After 1800’s, Europe embarked on mass industrialization and it was looking for market outlets as well as supplies of raw materials and food. Territorial annexation was forced on statesmen and public opinion by the ever more frantic economic rivalry between European nations.
During this period, colonialism witnessed an extraordinary internationalization of capital. A handful of countries in Europe together with the USA were responsible for 85% of all international lending. About half of this, some $44 billion, went to the continents of Asia, Africa, and South America. There it found its way in to the building of railways, port installation, mines and factories. Not only was the need for such colonies argued in economic terms, indeed it was often expressed as a vital national interest. As Ceeil Rihected indicated, Great Britain’s position depended upon its trade and if its people did not take over and open up those areas of world trade that were in the grip of barbarianism, they would be shut out of world trade and other nations would do the job for them.
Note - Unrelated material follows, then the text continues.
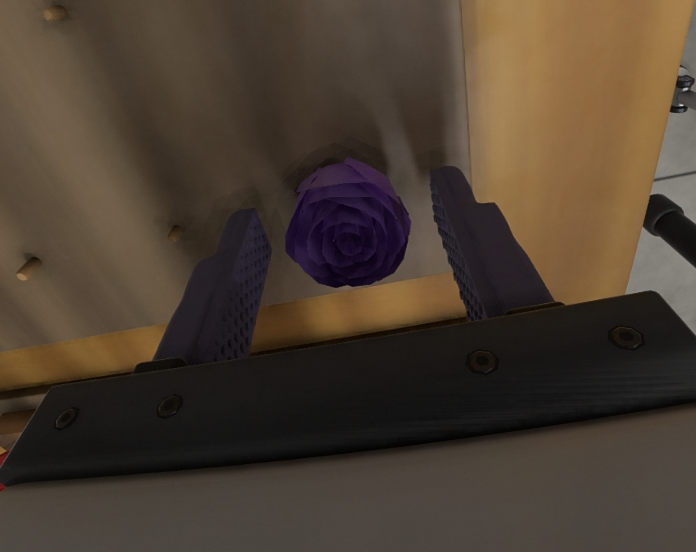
The policy of territorial annexation or colonialism, this was justified to tax payers in Europe because it would create jobs for them and make the nation strong with its rivalry with other nations. With this concept of imperialism as an economic necessity, colonies were regarded as national property; as estates that must be developed using the most up to date method. This brought with it zeal to civilize the colonized people and to bring their way in to the twentieth century so that they would be able to participate in modern commerce and industry. This civilization and commercialization went hand in hand and were generally seen as positive benefits for the colonized people. The imperialist thus saw it as part of their mission to impose law, order, justice, education, peace and prosperity on the colonized people. They hoped to ‘suppress such vicious and barbaric customs as cannibalism, and open the country to missionaries, to trade, and to European civilization’. (Harris 1914)
The inevitability of the expansion of capital was one of the key points of the Marxist critics of capitalist imperialism. The purpose of investments in colonies was in order to produce more goods in the future, with Britain making one tenth of her national income from interest on foreign investments. Colonization had not only become and economic necessity but was often expressed as a vital national interest.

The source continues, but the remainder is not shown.